We note that, in the U.S. after the Affordable Care Act, the use of PrEP and its associated costs are mandated to be free under most insurance plans, including Medicare and Medicaid. This suggests that it is reasonable to encourage PrEP use within the U.S. as economic considerations have been removed.

This exploration utilizes the most recent data available from the CDC case surveillance data and projections can be improved upon as more salient data are collected, allowing for a better evaluation of some of the key parameters. Future work should include allowances for growth in the percentage of PrEP usage over time as more physicians and clinicians become more knowledgeable about PrEP and raise awareness with patients that are at risk of HIV infection.

5. Conclusions and Policy Implications

These results support current PrEP policy in the United States. The results offer insights into additional assessment of how aggressively PrEP usage should be encouraged compared to the current prescribing trend. This study emphasizes the importance of information about PrEP protocol adherence and analysis of HIV infections that occur while using PrEP. As these data are currently not part of the CDC Atlas case surveillance database, we suggest their future inclusion. Additionally, these models can be applied at a state or local level, instead of nationally, with proper modifications allowing for a comparison at all levels for HIV mitigation and adherence to the current DHAP strategic plan. If modified and applied to smaller groups, these models may be utilized in social sciences to detect disparities between such smaller groups in order to better inform policy.

As discussed above, the average number of sexual partners per year for the target population may have great importance. These data are not currently provided by the CDC and perhaps are not collected. As our calculations indicate that both proper PrEP usage and reducing the number of partners are important, this could be an important policy thrust. Some subgroups have a disproportionately high risk of becoming infected with HIV and may benefit greatly from PrEP. One such group is the young black MSM group mentioned earlier. The higher HIV rates associated with this group suggest an emphasis should be placed on bridging this disparity by insuring an increase in PrEP awareness and access [19,24].
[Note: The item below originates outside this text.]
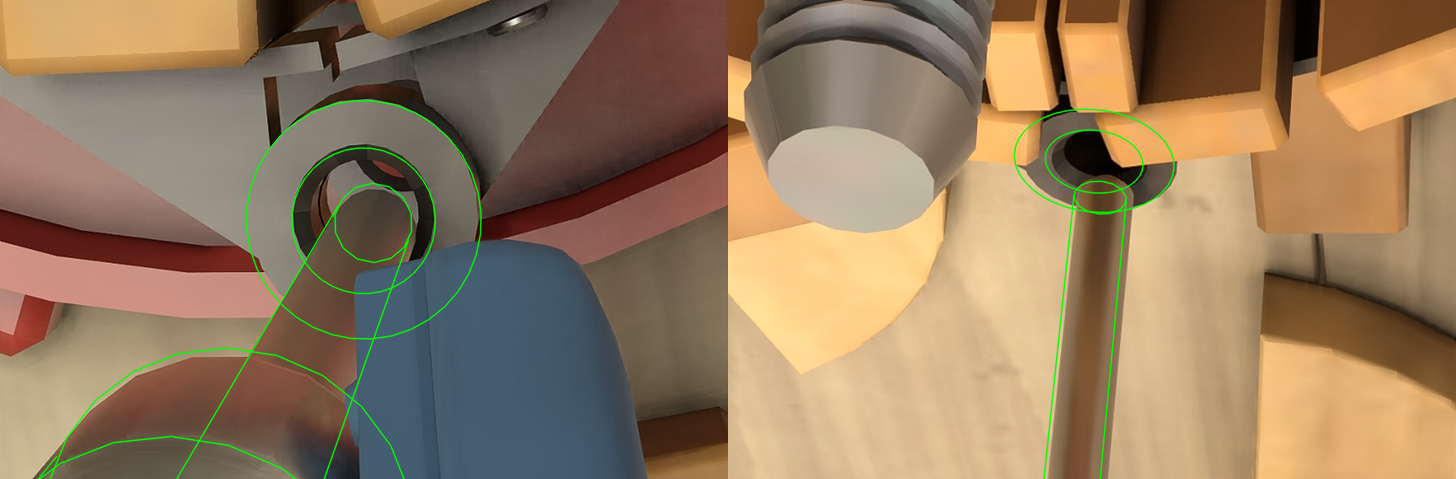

One possible means to address the importance regarding the average number of sexual partners per year while on PrEP but not using condoms would be qualitative studies. These studies could probe PrEP participant understanding, attitudes, and knowledge about medication effectiveness with populations with a larger number of sexual partners, repeated exposures, opportunistic infections, or coinfections (e.g., do patients taking PrEP understand that other STIs may enhance their susceptibility to HIV?) [25,26,27]. Another suggestion might be a possible protocol adjustment which includes a questionnaire at follow-up patient visits and interviews to emphasize patient understanding of medication effectiveness when individuals have a larger number of sexual partners.